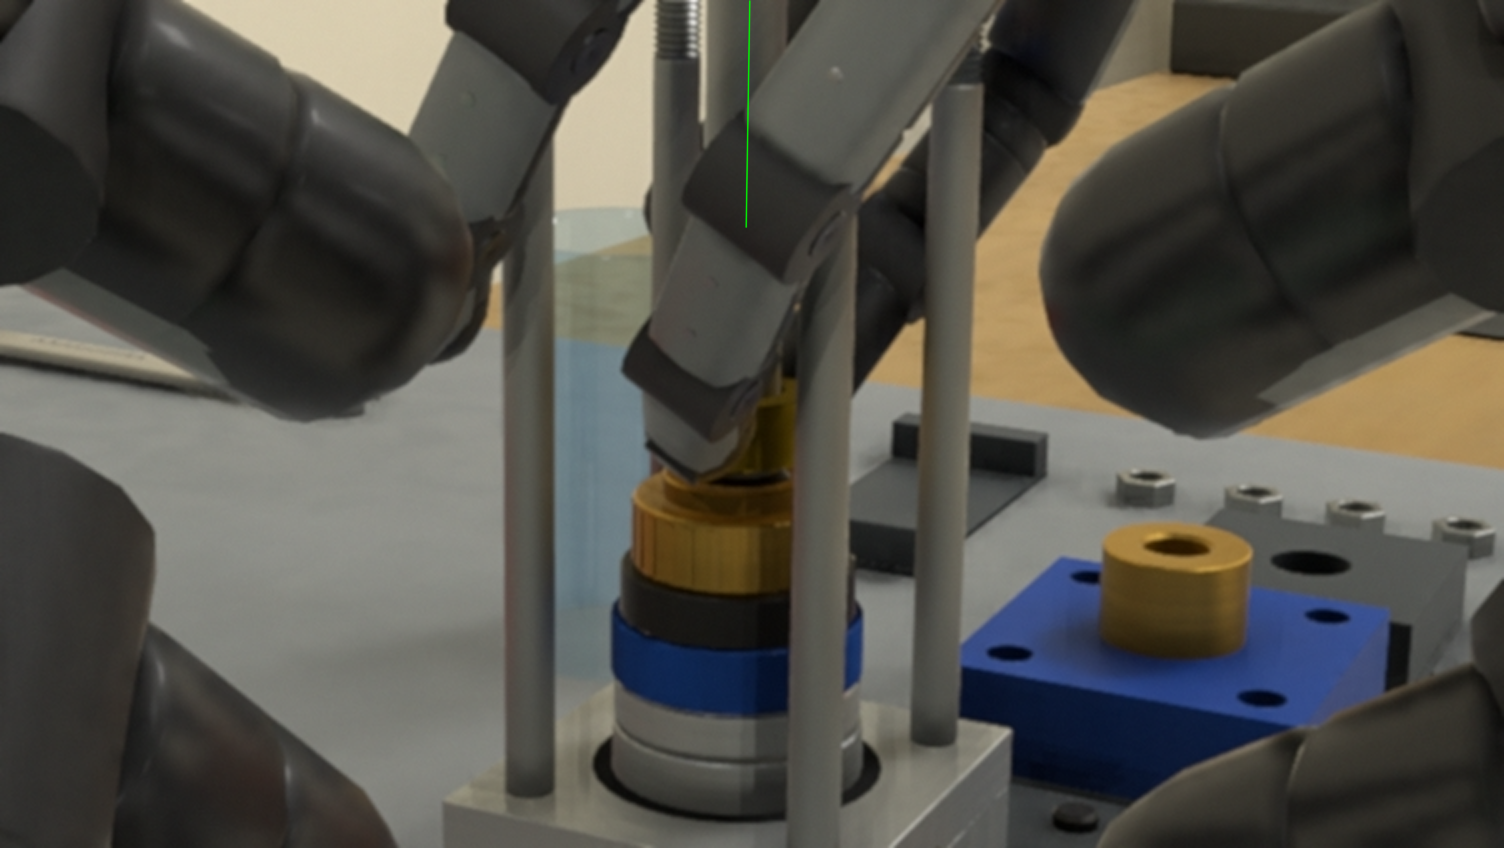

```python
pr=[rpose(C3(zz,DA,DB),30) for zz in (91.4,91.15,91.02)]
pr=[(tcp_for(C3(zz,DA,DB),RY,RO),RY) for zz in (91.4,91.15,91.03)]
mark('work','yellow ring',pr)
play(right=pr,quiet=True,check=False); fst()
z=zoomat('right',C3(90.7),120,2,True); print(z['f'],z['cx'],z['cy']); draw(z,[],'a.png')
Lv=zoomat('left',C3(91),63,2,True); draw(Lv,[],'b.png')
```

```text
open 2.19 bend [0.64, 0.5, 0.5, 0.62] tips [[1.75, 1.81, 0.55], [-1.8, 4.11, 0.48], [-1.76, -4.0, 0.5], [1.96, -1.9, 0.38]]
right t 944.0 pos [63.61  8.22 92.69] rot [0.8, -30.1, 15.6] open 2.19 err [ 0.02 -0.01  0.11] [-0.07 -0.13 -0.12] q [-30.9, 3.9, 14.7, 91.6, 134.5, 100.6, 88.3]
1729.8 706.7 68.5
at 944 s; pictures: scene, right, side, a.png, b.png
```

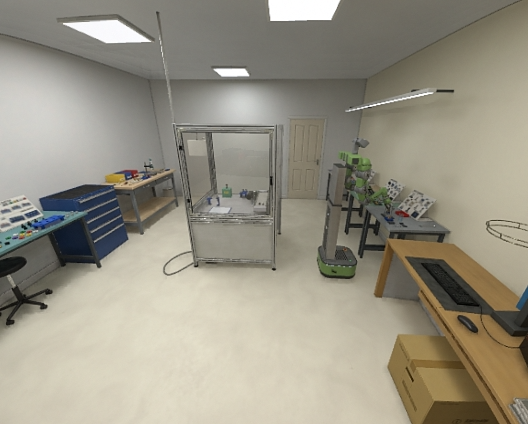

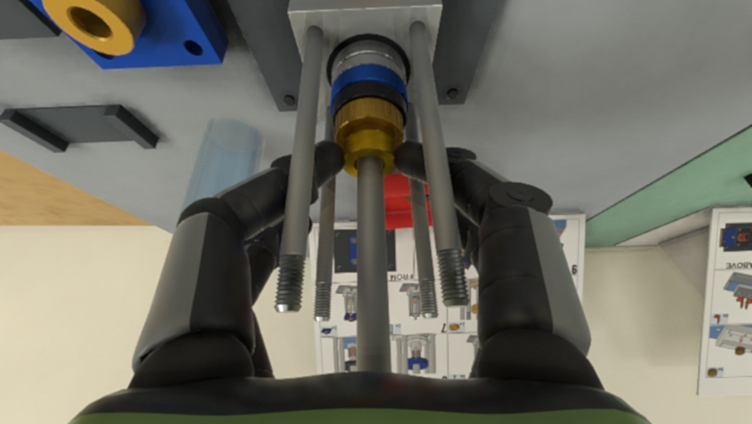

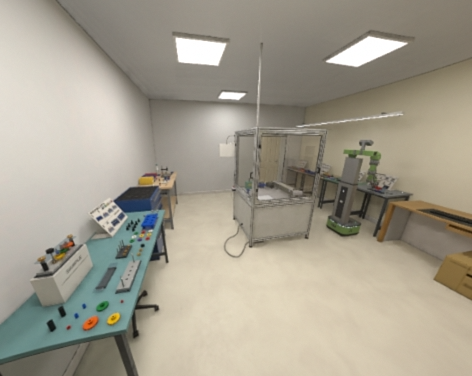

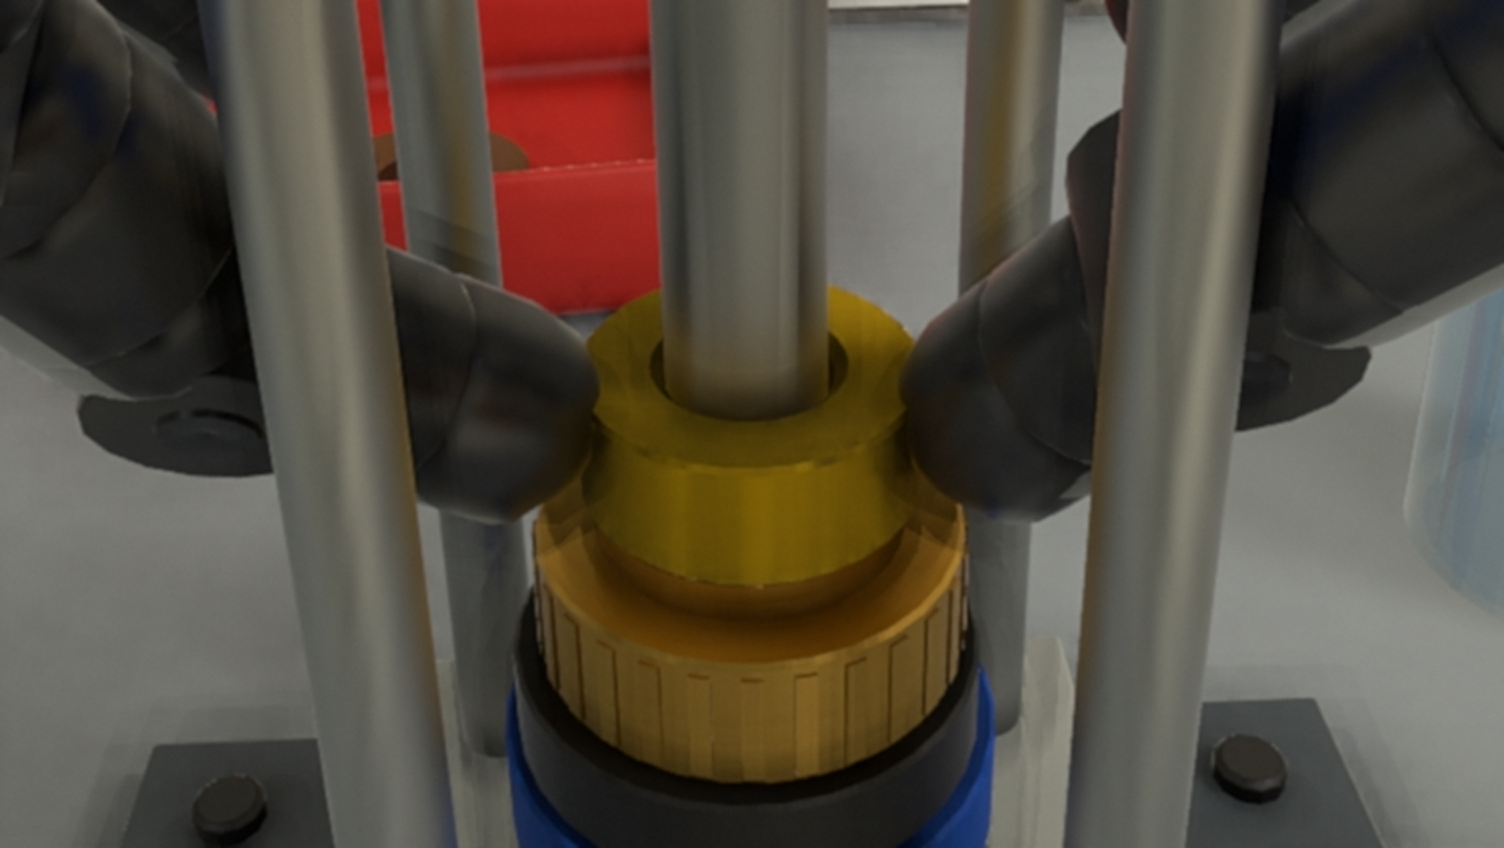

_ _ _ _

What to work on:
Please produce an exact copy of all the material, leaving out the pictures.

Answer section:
```python
pr=[rpose(C3(zz,DA,DB),30) for zz in (91.4,91.15,91.02)]
pr=[(tcp_for(C3(zz,DA,DB),RY,RO),RY) for zz in (91.4,91.15,91.03)]
mark('work','yellow ring',pr)
play(right=pr,quiet=True,check=False); fst()
z=zoomat('right',C3(90.7),120,2,True); print(z['f'],z['cx'],z['cy']); draw(z,[],'a.png')
Lv=zoomat('left',C3(91),63,2,True); draw(Lv,[],'b.png')
```

```text
open 2.19 bend [0.64, 0.5, 0.5, 0.62] tips [[1.75, 1.81, 0.55], [-1.8, 4.11, 0.48], [-1.76, -4.0, 0.5], [1.96, -1.9, 0.38]]
right t 944.0 pos [63.61  8.22 92.69] rot [0.8, -30.1, 15.6] open 2.19 err [ 0.02 -0.01  0.11] [-0.07 -0.13 -0.12] q [-30.9, 3.9, 14.7, 91.6, 134.5, 100.6, 88.3]
1729.8 706.7 68.5
at 944 s; pictures: scene, right, side, a.png, b.png
```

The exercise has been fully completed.